No período de 1º a 3 de junho de 2026, das 8h às 17h, a ação contempla a comunidade aeroportuária, passageiros com destino à Copa (Estados Unidos, México e Canadá) e população geral. Já nas datas de 20 a 24 de julho de 2026, a ação é voltada aos viajantes que estão retornando após os jogos.

Segundo a Sesa, serão disponibilizadas equipes de vacinação e registro, além da aplicação da vacina tríplice viral, que protege contra sarampo, caxumba e rubéola. O imunizante será ofertado em pontos estratégicos dentro do aeroporto.
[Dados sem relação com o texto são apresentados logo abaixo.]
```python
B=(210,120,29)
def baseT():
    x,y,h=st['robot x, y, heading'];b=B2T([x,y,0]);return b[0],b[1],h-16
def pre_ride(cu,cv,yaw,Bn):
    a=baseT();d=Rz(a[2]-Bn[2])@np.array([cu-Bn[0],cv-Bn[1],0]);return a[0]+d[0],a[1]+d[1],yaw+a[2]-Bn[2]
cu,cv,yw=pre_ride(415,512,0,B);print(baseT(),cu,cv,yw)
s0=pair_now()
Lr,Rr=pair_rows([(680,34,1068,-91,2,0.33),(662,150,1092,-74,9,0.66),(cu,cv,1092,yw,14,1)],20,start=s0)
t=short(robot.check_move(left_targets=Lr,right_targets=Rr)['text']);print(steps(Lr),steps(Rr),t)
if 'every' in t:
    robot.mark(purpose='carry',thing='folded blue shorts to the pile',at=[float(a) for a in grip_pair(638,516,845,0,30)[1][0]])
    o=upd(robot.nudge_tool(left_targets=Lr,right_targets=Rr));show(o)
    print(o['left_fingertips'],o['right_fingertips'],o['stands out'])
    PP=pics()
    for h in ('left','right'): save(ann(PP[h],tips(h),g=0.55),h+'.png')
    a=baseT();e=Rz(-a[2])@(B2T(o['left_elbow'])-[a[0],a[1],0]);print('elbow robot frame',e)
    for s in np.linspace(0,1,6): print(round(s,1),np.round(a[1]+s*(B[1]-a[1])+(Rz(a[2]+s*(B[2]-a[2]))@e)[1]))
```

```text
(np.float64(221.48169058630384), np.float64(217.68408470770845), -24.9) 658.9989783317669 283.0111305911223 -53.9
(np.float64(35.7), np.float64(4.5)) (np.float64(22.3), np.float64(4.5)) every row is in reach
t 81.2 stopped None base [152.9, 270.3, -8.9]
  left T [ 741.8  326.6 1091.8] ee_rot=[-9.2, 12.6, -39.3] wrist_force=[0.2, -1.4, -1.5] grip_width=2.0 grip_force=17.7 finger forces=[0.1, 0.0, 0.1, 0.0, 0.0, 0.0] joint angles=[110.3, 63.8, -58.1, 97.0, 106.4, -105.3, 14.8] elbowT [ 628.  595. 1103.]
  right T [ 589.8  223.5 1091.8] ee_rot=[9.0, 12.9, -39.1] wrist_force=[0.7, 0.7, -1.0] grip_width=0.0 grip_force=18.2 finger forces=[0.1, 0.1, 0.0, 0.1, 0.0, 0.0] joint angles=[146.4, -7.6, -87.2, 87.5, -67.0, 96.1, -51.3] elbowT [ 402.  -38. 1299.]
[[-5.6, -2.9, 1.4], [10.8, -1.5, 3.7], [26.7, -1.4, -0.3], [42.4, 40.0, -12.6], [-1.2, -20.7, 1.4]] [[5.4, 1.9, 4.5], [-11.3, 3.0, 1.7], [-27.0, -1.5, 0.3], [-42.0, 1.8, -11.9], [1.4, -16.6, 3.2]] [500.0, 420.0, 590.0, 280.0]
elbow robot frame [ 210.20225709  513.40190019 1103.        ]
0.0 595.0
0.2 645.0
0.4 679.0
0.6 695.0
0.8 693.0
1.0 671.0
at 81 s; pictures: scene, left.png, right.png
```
"A vacinação é a forma mais segura e eficaz de prevenção contra o sarampo. Levar essa estratégia para o aeroporto é uma maneira de proteger quem viaja, quem trabalha no local e também toda a população, diante do aumento da circulação internacional de pessoas durante a Copa do Mundo", diz Riane Azevedo, secretária municipal da Saúde de Fortaleza.

Sarampo

O sarampo é uma doença infecciosa altamente contagiosa que já foi uma das principais causas de mortalidade infantil em todo o mundo, conforme o Ministério da Saúde. Apesar dos avanços significativos no controle e prevenção por meio da vacinação, a virose ainda representa um desafio para a saúde pública, especialmente em regiões com baixas taxas de imunização. 

Em 2025, o Ceará alcançou 92% da cobertura vacinal da primeira dose do imunizante e 80% na segunda, enquanto o Brasil registrou 92% e 78% no mesmo período.